Артур выдал мне с десяток энциклопедий о мире Гало, потом притащил откуда-то внушительное блюдо с целой армией микросэндвичей, кистями лилового винограда и причудливыми пирожными.
И заявил:
– Сегодня меня ждут важные дела.
Он сказал это таким тоном, что, не знай я от Бориса, что он идёт на конференцию с преподами, решила бы, что в планах Эдинброга – спасение мира, не меньше.
Артур продолжил:
– Я вернусь только к полуночи. Поизучай здесь что-нибудь, а когда надоест – возвращайся в спальню. Только учти: выйдешь отсюда – вернуться не сможешь.
– Ибо горгулья, – кивнула я.
– Ибо она. С любыми вопросами о библиотеке тебе поможет Инес, – он кивнул на миролюбивую светловолосую женщину за библиотечной стойкой.
Та перехватила взгляд Артура, помахала нам обоим и сделала серию каких-то жестов.
Артур в ответ тоже пожестикулировал и объяснил:
– Инес глухонемая. Я предупредил, что тебе потребуется помощь. Книги можешь взять с собой, но не заляпай их соусом. Дальше: кроме спальни, никуда не ходи, ясно? В полночь ты должна быть на месте. Никого к себе не приглашай. С незнакомцами не разговаривай.

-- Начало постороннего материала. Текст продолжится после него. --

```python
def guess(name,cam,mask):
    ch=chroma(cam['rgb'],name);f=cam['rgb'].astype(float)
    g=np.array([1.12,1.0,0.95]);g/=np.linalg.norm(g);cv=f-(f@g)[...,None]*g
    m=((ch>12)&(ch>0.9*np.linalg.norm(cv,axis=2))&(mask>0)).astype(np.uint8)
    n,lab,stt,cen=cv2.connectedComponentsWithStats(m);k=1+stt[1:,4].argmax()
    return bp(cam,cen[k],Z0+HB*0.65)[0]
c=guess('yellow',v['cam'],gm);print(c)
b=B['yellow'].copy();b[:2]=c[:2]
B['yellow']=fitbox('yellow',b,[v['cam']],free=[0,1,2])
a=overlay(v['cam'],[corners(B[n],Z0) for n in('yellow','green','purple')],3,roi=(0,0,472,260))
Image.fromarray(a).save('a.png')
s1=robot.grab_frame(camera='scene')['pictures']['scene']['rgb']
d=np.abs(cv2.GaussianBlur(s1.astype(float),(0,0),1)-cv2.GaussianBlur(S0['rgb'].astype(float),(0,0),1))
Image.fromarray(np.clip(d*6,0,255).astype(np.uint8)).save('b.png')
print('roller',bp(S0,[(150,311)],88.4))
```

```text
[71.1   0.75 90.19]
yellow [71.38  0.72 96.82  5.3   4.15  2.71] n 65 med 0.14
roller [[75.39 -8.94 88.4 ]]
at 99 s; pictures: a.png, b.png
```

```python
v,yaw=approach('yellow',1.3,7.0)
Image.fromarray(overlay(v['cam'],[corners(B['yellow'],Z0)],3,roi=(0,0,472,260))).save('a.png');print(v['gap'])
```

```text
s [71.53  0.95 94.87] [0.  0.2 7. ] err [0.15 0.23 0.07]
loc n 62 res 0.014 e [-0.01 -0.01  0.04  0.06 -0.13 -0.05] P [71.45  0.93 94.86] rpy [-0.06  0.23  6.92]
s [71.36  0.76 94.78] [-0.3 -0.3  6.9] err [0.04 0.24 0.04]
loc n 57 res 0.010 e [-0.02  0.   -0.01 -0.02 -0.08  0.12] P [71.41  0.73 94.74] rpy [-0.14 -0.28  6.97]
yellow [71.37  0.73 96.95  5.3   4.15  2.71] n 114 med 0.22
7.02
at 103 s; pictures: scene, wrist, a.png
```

– О’кей, дэдди, – закатила глаза я.
– Что? – не понял Артур.
– Восхищаюсь твоей заботой и предусмотрительностью.
Эдинброг сложил руки на груди и навис надо мной, загораживая свет от лампы:
– Ты перестала меня бояться, да?
– Я тебя с самого начала не боялась. Ты меня бесишь, а не пугаешь.
– Что ж. Адаптивность – признак развитого интеллекта, – проигнорировав мою реплику, заключил он и подбородком указал на книги. – А сейчас я прошу тебя поднапрячься и узнать о нашем мире и магии как можно больше. Это важно для экзаменов. Надо подготовиться как следует.
– Чувак, это тебе надо! – со значением напомнила я. – А моё дело маленькое: слушаться и не отсвечивать, разве нет?
– Столбом прикинуться не выйдет, – покачал головой Артур.
– Ну да, ведь эта роль занята тобою.
– Не фамильярничай, фамильяр! – возмутился он.
А потом вдруг подмигнул мне. Я сначала умудрилась подмигнуть в ответ, а потом спохватилась – зачем это?
Но Артур уже развернулся и ушёл. Выждав минут десять для верности (вдруг он вернётся с какой-нибудь ещё едой? Или водой? Почему он не принёс мне воду? Что за безответственность?), я встала и решительно пошла к Инес.
Женщина улыбнулась: «Чем помочь?» и указала на огромный фолиант, похожий на книгу жалоб и предложений. Хотя по сути это был местный чат: куча посетителей писала в ней свои вопросы, а Инес так же письменно отвечала на них…
– «Я могу где-нибудь найти информацию о Судном дне?»
– «Нет», – мгновенно написала Инес в ответ.
Лицо её оставалось таким же спокойным и приветливым. Я покрутила перо в руках.
– «А о мессии?»
– «Нет».
– «Почему?».
– «Засекречено».
– «А может, вы мне поведаете что-нибудь? Неофициально».
Инес беззвучно рассмеялась. На сей раз она не стала писать, только пальцем указала на своё предыдущее «нет».
– «Об Артуре Эдинброге?..» – предприняла последнюю попытку я, уже догадываясь, каким будет ответ.
И да, я не ошиблась в своем предсказании.
С досадой покинув Инес, я сама весь день ковырялась в библиотеке, перекопав всё подобно бешеной землеройке и потом с чертыханием расставляя десятки книг по местам. Но да – монографий или хотя бы газет на темы, волновавшие меня сильнее всего, обнаружить не удалось. Поэтому, когда часы с маятником, стоявшие в конце читального зала, пробили восемь вечера, я прибегла к последнему способу добычи информации.